The answer is fairly simple: it's the FUCKING TAXES, STUPID. If we don't tax the citizens appropriately, we don't have enough money in the coffers to pay for repairs to things like bridges and electrical grids. That's exactly what we've been failing to do for years. After the initial outlay to build all the metropolitan water systems and a national electric grid and an interstate system, we just stopped allocating tax money to maintain it. Like buying a million dollar house and then refusing to repair the rain gutters until your whole roof falls apart.
What do the anti-tax people think? That the Infrastructure Fairy is just going to pop by and drop off a few billion dollars? Or do they think that all this free market enterprise is going to magically produce companies that will dip into their profits to maintain infrastructure, out of the goodness of their hearts?

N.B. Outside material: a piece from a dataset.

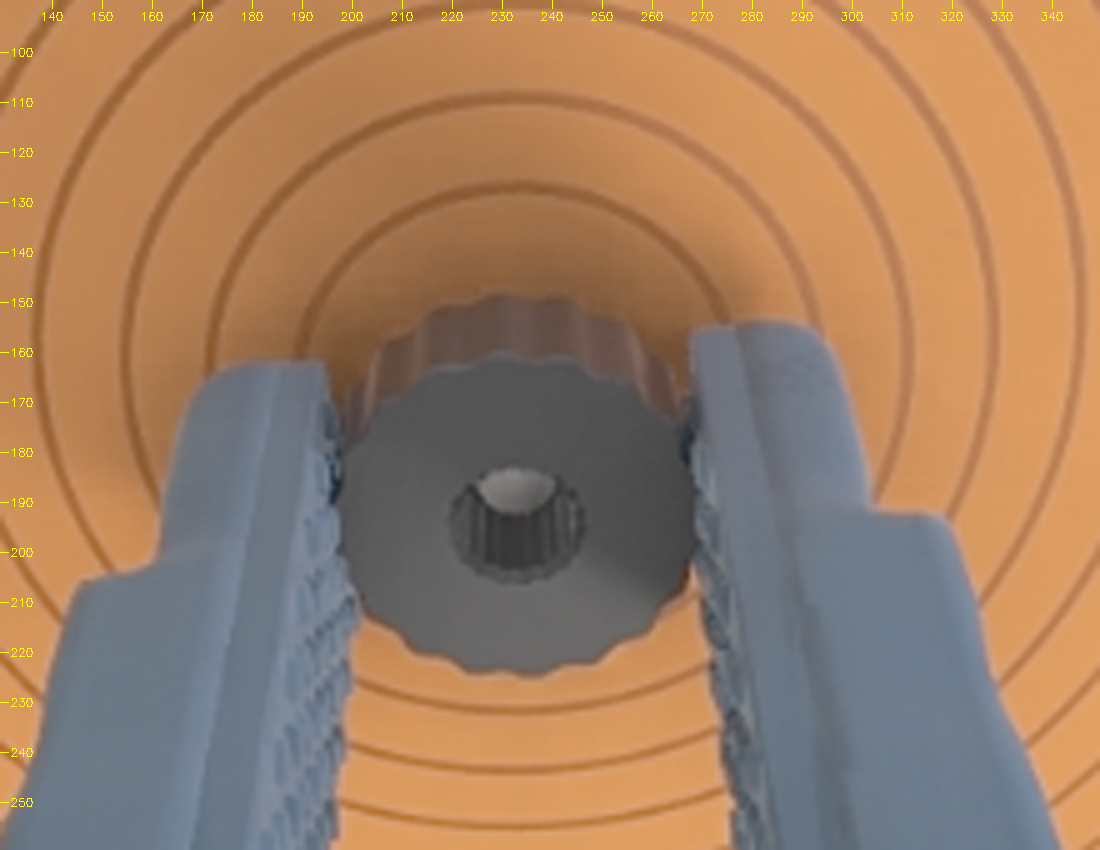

And that, my people, is part of the conversation I'll be having with my city commissioner just as soon as he calls me back.
Comments
Wow. Give 'em hell, Redz.
Why is there a toilet in your yard?
(lol at the farting sparrow).
And I have toilet in my backyard for emergencies. Nooo...really, it's because I just replaced the toilet in my basement and I didn't want it sitting in my driveway until the trash guys take it away.

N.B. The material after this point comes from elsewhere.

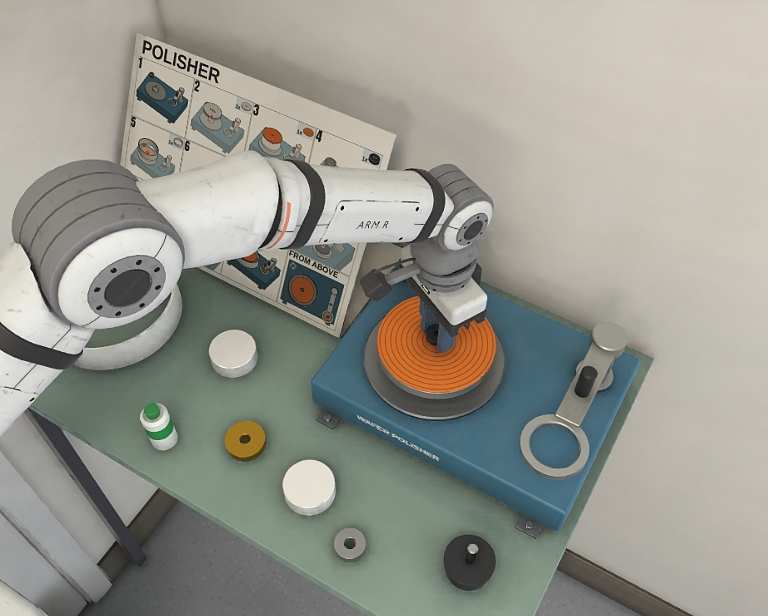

I think in my neck of the woods it would be the electric utility, but I could be wrong
You're sooo one of those NIMBY people. :-P
That would freak me out to have the transformer in my back yard. Not that I would mind it being there, but I would also be nervous about a rotten electrical pole that's ready to collapse at any moment. That sounds like a disaster waiting to happen.
And the infrastructure fairy. It would be funny if I didn't live in Kansas, land of the eternal Republican promise not to raise taxes, no matter what.
You have municipal egrets? Cool.
Oh wait. That's not what you said.
Here in California, they always try to take transportation funds away to pay for all the other BS they want add to the already "over the limit" State budget.